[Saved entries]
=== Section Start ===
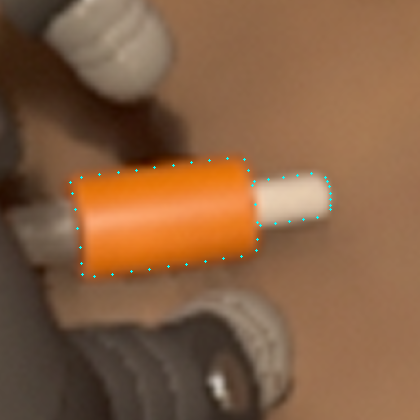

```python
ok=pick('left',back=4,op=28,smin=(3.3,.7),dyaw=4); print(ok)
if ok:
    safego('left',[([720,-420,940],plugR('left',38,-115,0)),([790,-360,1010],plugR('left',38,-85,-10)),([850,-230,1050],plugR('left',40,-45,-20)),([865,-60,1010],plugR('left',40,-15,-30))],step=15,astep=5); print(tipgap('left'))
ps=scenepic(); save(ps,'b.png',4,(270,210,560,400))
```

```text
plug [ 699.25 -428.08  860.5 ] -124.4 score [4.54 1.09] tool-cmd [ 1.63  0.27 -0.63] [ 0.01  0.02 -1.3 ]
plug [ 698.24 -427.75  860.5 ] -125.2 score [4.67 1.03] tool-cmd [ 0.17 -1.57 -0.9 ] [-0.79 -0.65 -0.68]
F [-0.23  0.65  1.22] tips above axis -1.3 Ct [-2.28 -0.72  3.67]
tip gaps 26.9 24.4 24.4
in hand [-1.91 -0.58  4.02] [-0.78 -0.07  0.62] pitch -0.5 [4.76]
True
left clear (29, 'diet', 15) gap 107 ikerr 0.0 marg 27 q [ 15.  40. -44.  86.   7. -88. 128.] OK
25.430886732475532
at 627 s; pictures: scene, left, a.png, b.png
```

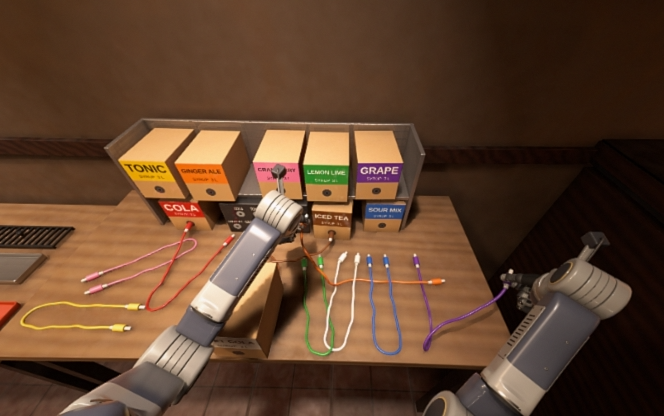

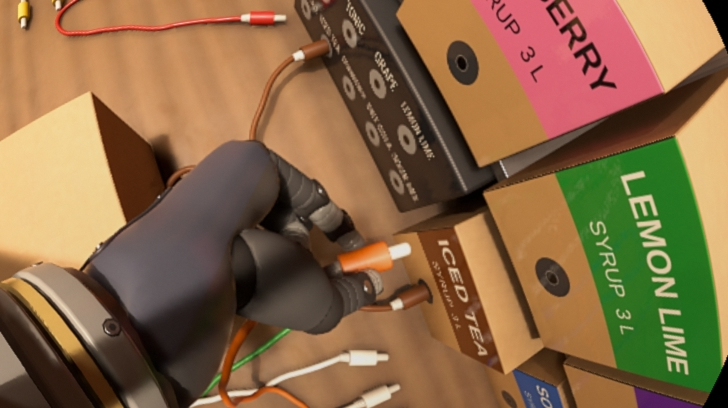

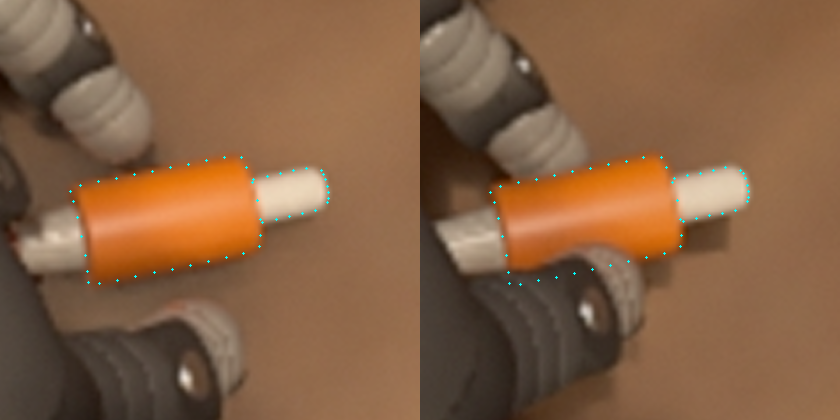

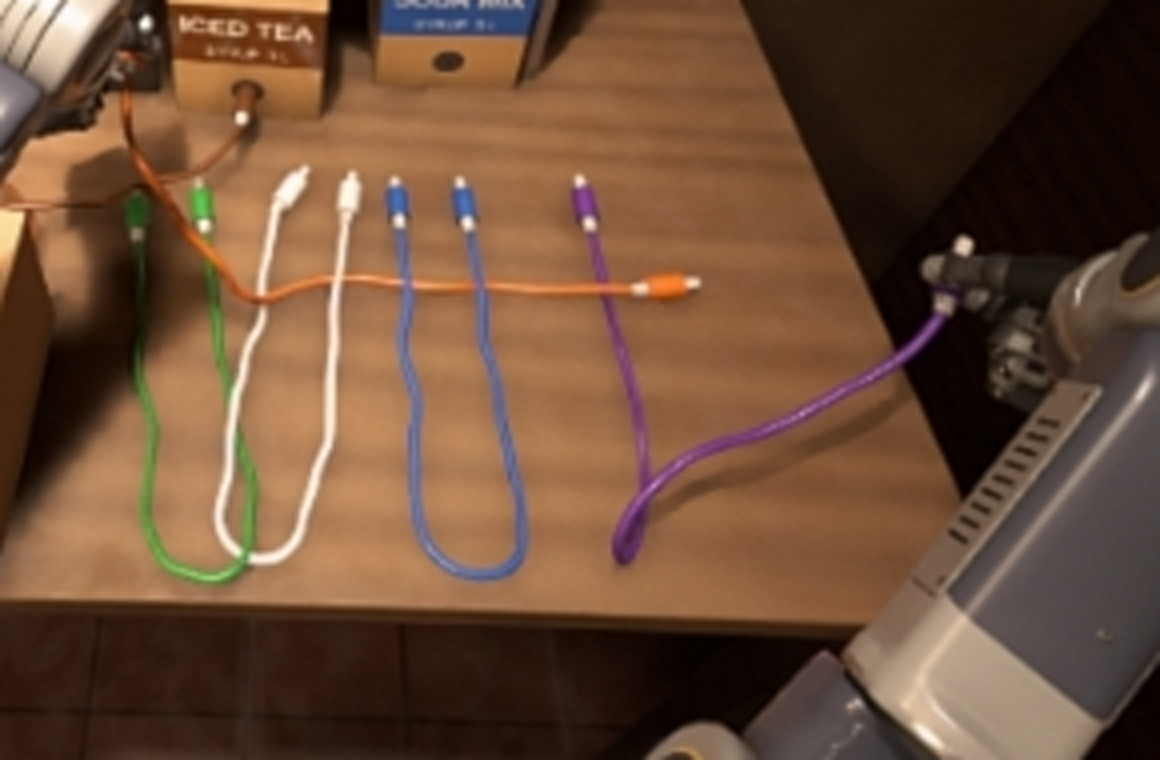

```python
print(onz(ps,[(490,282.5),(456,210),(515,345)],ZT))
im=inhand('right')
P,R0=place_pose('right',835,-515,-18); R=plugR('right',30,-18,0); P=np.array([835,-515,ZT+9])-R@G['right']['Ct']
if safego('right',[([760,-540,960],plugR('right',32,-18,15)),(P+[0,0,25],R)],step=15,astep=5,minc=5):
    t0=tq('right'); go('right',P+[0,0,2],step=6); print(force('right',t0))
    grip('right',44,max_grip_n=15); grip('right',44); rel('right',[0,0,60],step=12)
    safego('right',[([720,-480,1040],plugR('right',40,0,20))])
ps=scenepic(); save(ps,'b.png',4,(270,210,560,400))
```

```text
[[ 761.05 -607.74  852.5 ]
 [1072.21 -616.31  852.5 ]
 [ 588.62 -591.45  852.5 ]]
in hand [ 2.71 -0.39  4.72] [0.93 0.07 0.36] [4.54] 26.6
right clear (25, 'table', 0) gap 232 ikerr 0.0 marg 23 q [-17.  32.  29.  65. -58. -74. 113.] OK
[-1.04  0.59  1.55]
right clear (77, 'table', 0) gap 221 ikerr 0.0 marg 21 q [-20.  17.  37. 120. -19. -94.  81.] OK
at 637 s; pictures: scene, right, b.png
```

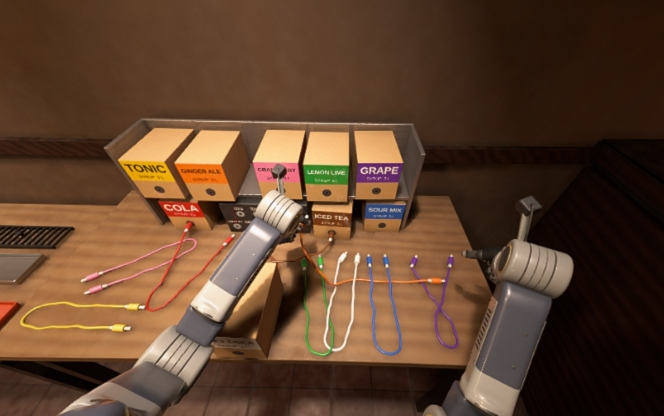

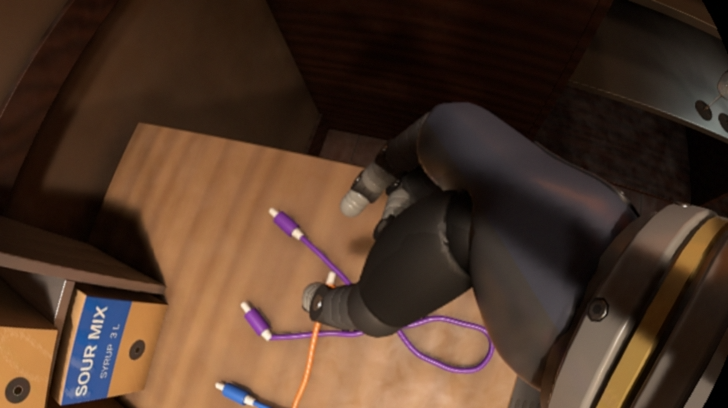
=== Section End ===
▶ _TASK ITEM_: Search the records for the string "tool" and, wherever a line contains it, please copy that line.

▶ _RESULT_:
plug [ 699.25 -428.08  860.5 ] -124.4 score [4.54 1.09] tool-cmd [ 1.63  0.27 -0.63] [ 0.01  0.02 -1.3 ]
plug [ 698.24 -427.75  860.5 ] -125.2 score [4.67 1.03] tool-cmd [ 0.17 -1.57 -0.9 ] [-0.79 -0.65 -0.68]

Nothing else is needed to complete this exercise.